13-million-year-old ‘storyteller’ crocodylian fossils show evidence for parallel evolution

13-million-year-old ‘storyteller’ crocodylian fossils show evidence for parallel evolution

Long-snouted crocodylians in South America, India evolved separately to adopt river-dwelling lifestyle, protruding eyes

The 13-million-year-old fossils of an extinct crocodylian, named ‘the storyteller,’ suggest that South American and Indian species evolved separately to acquire protruding, ‘telescoped’ eyes for river-dwelling, according to a study published April 20, 2016 in the open-access journal PLOS ONE by Rodolfo Salas-Gismondi from the University de Montpellier, France, and colleagues.

The gavialoids are a diversified group of mostly extinct long-snouted crocodylian species. Many of the evolutionary relationships between these species remain unclear; fossils of extinct gavialoids from South America and the extant Indian gharial gavialoid have similar telescoped eyes, but it was not known how these features evolved.

The authors of the present study examined Peruvian fossils from a 13-million-year-old South American species, the oldest known gavialoid crocodylian from the Amazon, which they named Gryposuchus pachakamue after Pachakamue, a pre-Hispanic South American ‘storyteller’ god thought to have knowledge about the origins of South American life. The fossils were dated as Middle Miocene and came from the Pebas Formation, which was likely made up of swampy waterways, suggesting that the crocodylian had a river-dwelling lifestyle. It had only slightly telescoped eyes. The researchers conducted phylogenetic and morphometric analysis to assess the likely evolutionary development of the protruding telescoped eyes of Indian and South American species.

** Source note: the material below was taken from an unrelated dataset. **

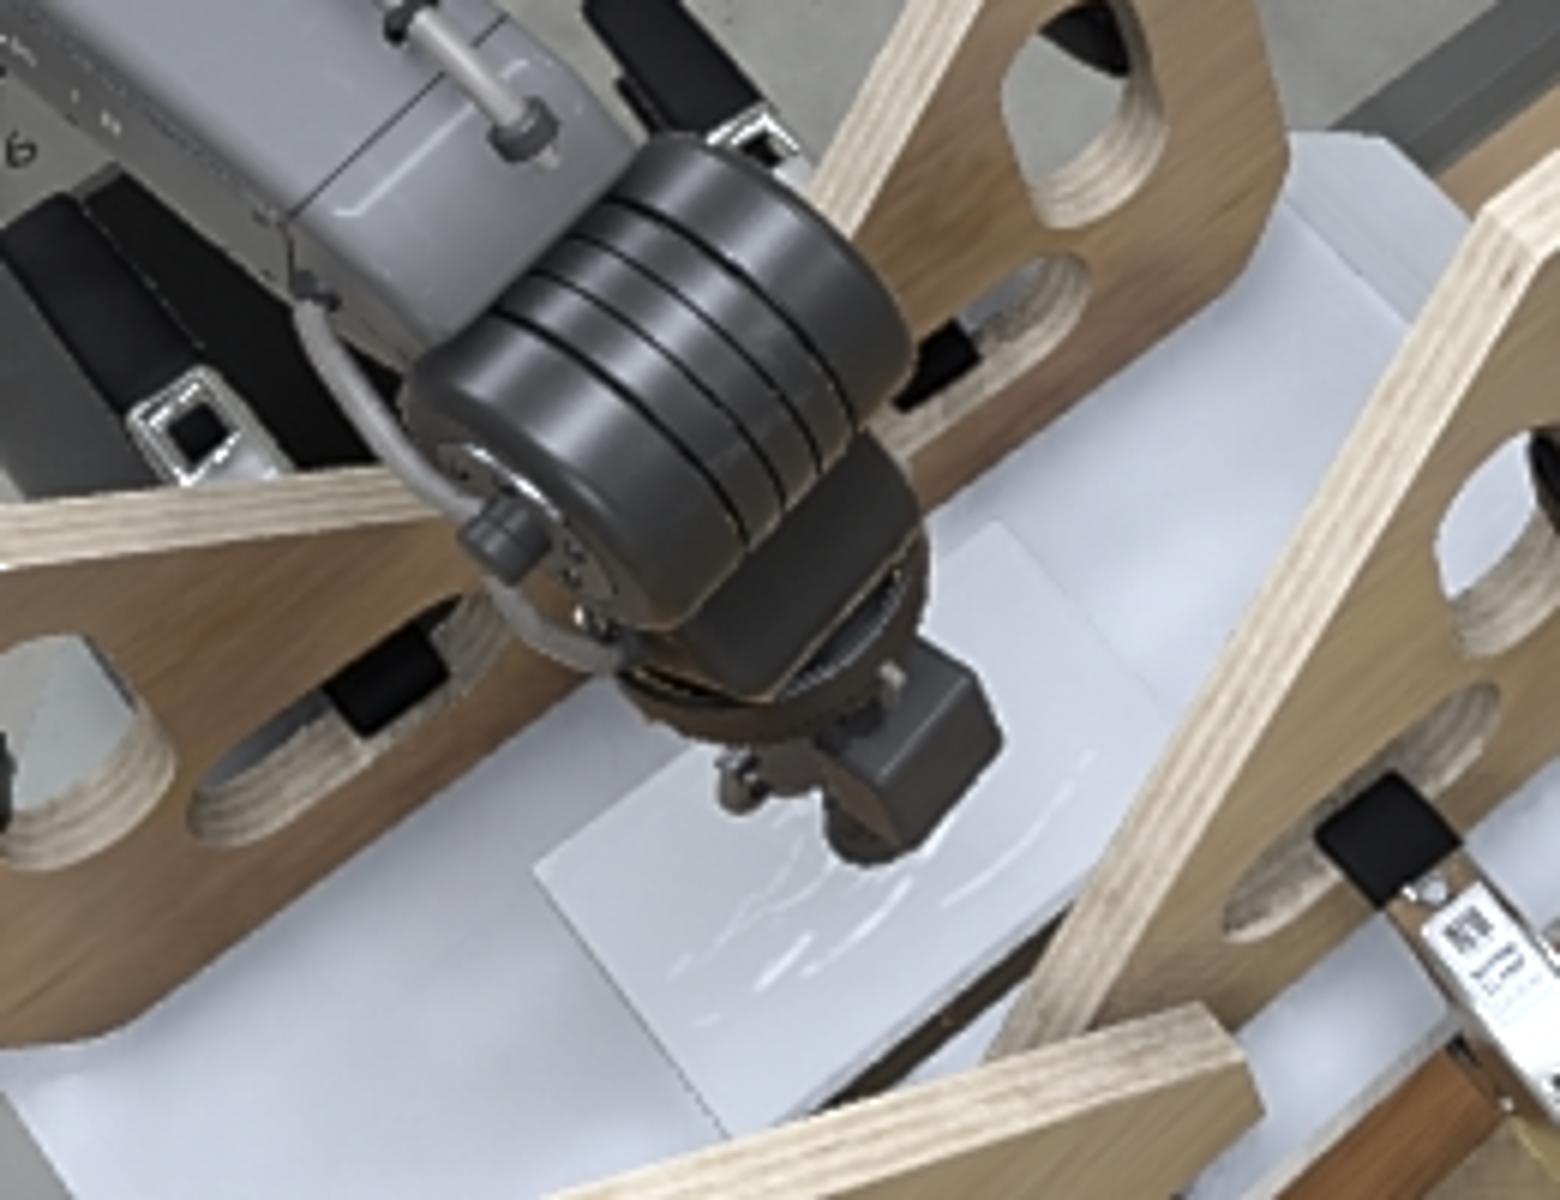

Their analysis suggested that the ‘storyteller’ crocodylian with slightly telescoped eyes represents the ancestral condition from which the South American lineage evolved telescoped eyes. The eyes therefore evolved in parallel in South American and Indian lineages, at first showing partial telescoping as in the ‘storyteller’ crocodylian, and eventually becoming fully telescoped as seen in later-evolving species. Both South American and Indian species adopted a river-dwelling lifestyle, and it is likely that telescoped eyes were adaptive, helping them to catch fish in these habitats.

Although further research is needed, thibs study may further our understanding of both the ‘storyteller’ crocodylian and the evolution of all gavialoid crocodylians.